L'Académie has done this in the past, and is dealing with the blowback today.
French, as people tend to know, uses gender in its grammar. Originally, there were feminine forms such as philosophesse in widespread use, but in the 1600s, around the time L'Académie was founded, the idea that "the masculine prevails over the feminine" became a standard French published grammars and dictionaries used, and they explicitly declared this to be the case not because it was an existing linguistic rule in French but because the language should reflect the "natural" male-dominant society of the time. So words such as la philosophesse was declared grammatically incorrect: le philosophe was the only proper term. (Besides, they probably chuckled, it's not like the little ladies could really think anyway, amirite?)
No really, they said that.
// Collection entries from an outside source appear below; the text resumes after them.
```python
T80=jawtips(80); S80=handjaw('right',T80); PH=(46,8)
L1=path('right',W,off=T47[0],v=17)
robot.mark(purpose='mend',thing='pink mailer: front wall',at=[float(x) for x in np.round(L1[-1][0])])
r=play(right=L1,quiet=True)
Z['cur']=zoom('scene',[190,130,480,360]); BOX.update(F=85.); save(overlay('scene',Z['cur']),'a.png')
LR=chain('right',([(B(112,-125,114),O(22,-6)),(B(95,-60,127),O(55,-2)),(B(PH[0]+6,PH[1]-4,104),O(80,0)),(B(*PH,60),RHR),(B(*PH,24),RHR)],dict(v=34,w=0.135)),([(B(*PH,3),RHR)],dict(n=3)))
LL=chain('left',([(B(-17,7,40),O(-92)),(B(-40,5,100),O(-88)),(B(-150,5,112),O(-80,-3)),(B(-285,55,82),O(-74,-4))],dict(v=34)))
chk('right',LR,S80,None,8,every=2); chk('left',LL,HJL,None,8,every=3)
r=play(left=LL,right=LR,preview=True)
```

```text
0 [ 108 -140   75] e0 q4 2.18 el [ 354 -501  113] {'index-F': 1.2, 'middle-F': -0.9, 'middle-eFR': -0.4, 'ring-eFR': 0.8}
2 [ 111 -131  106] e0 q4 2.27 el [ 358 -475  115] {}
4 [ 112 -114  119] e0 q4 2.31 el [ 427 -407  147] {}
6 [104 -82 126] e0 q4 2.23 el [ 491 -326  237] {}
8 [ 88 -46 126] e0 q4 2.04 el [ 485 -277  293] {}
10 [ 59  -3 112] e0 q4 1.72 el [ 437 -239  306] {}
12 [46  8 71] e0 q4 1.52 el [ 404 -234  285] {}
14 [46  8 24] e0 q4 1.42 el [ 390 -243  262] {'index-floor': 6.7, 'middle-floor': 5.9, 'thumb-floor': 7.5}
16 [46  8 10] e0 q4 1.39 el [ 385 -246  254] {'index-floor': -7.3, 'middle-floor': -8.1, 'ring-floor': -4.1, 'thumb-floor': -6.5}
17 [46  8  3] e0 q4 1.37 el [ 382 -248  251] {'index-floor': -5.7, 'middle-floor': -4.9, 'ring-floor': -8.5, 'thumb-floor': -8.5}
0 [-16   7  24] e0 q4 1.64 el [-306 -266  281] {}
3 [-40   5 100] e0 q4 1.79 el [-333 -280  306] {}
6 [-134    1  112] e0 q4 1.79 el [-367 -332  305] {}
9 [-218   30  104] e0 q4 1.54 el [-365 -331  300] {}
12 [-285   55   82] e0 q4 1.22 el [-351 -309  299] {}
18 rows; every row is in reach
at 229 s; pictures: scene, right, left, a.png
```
And L'Académie, who still don't like girl cooties, was on board and kept enforcing that. So you'd see situations where, for instance, if you had an symphony orchestra of entirely female musicians, they'd be referred to as les musiciennes (fem.pl). If they added a single man to the orchestra, now the group is les musiciens (masc.pl), even though the man is outnumbered 100:1.
The blowback happening now, which les immortels (of course, never les immortelles) are fighting hard against, is to tweak French to be a bit more inclusive, by doing things like creating constructions analogous to the "Latinx" term, changing some nouns so that the feminine form is fully accepted as grammatically equal to the male, and perhaps even considered the default; to use an example I just made up, if you referred "an engineer" as a generic, you'd use une ingénieure instead of un ingénieur. And even stopping that stupidity where a single man changes the entire grammatical gender of a group, regardless of how outnumbered he is.